As he got older he decided he didn't like children. He knew he'd get a scolding for for acting out so he would tolerate a couple of pets before he would tuck his tail , grumble a bit and insist that I put him in a place where he could rest unmolested.
When I got divorced I had to leave him behind with my ex for the year I was in my apartment. I cried, but I always planned on it being a short separation. I got lucky in finding my house when I did because my ex decided he was tired of keeping cats and called me to come get them else he was turning them outdoors. My dad and I came to pick him up and when I introduced him to his new "sister" B. C. the meeting went really well.  They settled in together and we had a happy six years in this house.
He was my companion, my guardian, he sat with me through the tears at losing my grandfather, working through the aftermath of losing my friend Keith, the joy of making new friends and a new life . He seemed to know when to come sit beside me or on me.
So when I discovered the tumor on his neck, it was a shock.

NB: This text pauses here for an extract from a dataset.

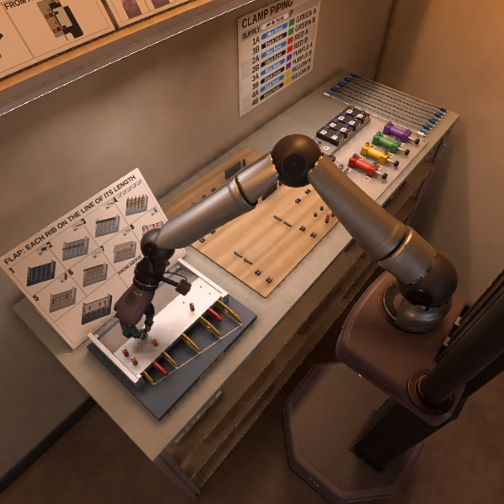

I had always pictured him ending his life peacefully drifting off to sleep not waking up like my other pets. I scheduled him in with the vet to confirm what I feared. I had spent this last week keeping him comfortable and he was happy eating and playing and cuddling with me. Thursday morning he was not acting right and I had decided that I was going to make an appointment with the vet for Saturday, that the month she gave him wasn't going to happen.

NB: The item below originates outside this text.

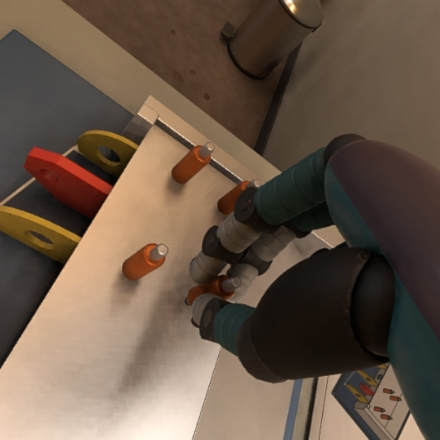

When I picked him up to cuddle him he felt light, like he was pulling into himself, his limbs were feeling heavy. I took him outside in the grass and we sat feeling the first rays of the sun. The tumor had taken his voice but by God my little "purr monster" was still trying to purr.
I felt silly, but I told him that when I got home from work I would take him back out into the yard so he could lay in the grass again. In my heart though I was feeling that he was getting ready to go. I wasn't sure he would make it until I got home.
I put him in his favorite cat bed out in the garage close to the litter box and the food. He wasn't wanting to walk very far without effort so I let him pick his spot.
Ralph was a good cat, and we had a great time together. There certainly won't be another like him.